On my Mac PowerBook I have a folder called Downloads where my web browser (Safari) dumps everything that it downloads. Every RealAudio stream, every PDF, every software installer.... Right now there's about 2.2GB of stuff in there.
This morning, I thought about cleaning up my disk, opened Downloads, and typed Cmd-A to select all of the items, so that I'd get a count at the bottom of the window. 314 items. Wow. Too much to tidy right now, I'll do it later... oh look, there's that PDF I was reviewing... let's take another look..."
What I intended to do was click the PDF, thereby deselecting everything else, and then double-click it to launch Acrobat. What I actually did was to double-click it. And, obediently, Finder started opening all of the selected items - all 314 of them. Finder windows popped up, disk images started mounting, audio streams started playing, all sorts of applications started running. And of course this left no cycles to respond to UI events. So I did the only reasonable thing. I power-cycled.
Maybe the Finder needs to be a little less literal-minded.
Tony Hoare's for a "Grand Challenge" for computing is discussed here in the Register. The draft proposals are discussed here.
It looks like a nice mix of topics, but inevitably they are at such a high level that it's hard to be sure how they might be transformed into concrete research and engineering activities. And of course it's important to avoid the Fifth Generation effect....

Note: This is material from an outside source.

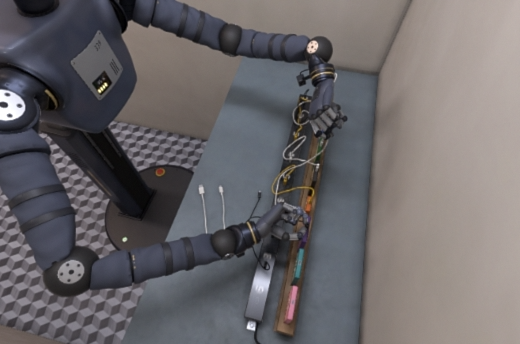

Like a lot of people in the computer business, I am intrigued by the impact of RFID tags and other sensor technology on IT. But my interest is fairly narrow: I'm curious about what kind of workloads these technologies will impose on corporate data centres. To understand this, I want to get a handle on the numbers: the sensor event rates (both the flow rate and the burstiness), what kind of intermediate aggregation and filtering will be performed, and what the resulting datacenter workload will look like.
Sounds straightforward, doesn't it? Not that it's a simple problem, but we can construct some scenarios, assign some numbers, plug them into a queueing model, see how it looks. (Capacity Planning for Web Services: Metrics, Models and Methods includes some simple models.) The problem that I've found (repeatedly) is keeping people on topic whenever I try to discuss it.
"But we can't ignore privacy issues." "Centralized data centers are passe - let's project the data centre to the edge." (I love that - what on earth does it mean?) "Data centres - not data centre! Federation!!" Or we replace inventory control tags with hospital patient tags, in which case discussions of domain-specific issues rapidly crowd out everything else.
The general problem, which I've observed in various contexts, is that it's increasingly difficult to keep people focussed on simple problems. Of course all of the issues that people raise are real, but in most cases they are either irrelevant or simply complicate the problem in incalculable ways. We need to focus on the simplified versions of the problems in order to use them as tools to analyze alternative architectures.
My dream is that one day someone will listen to my scenario and immediately propose a simplification, in order to make it more computationally tractable. Most of the systems that we've dreamed up over the last twenty years are far too complicated, and the analysis of the whole becomes even more problematic if we load even more complex application patterns on top of them.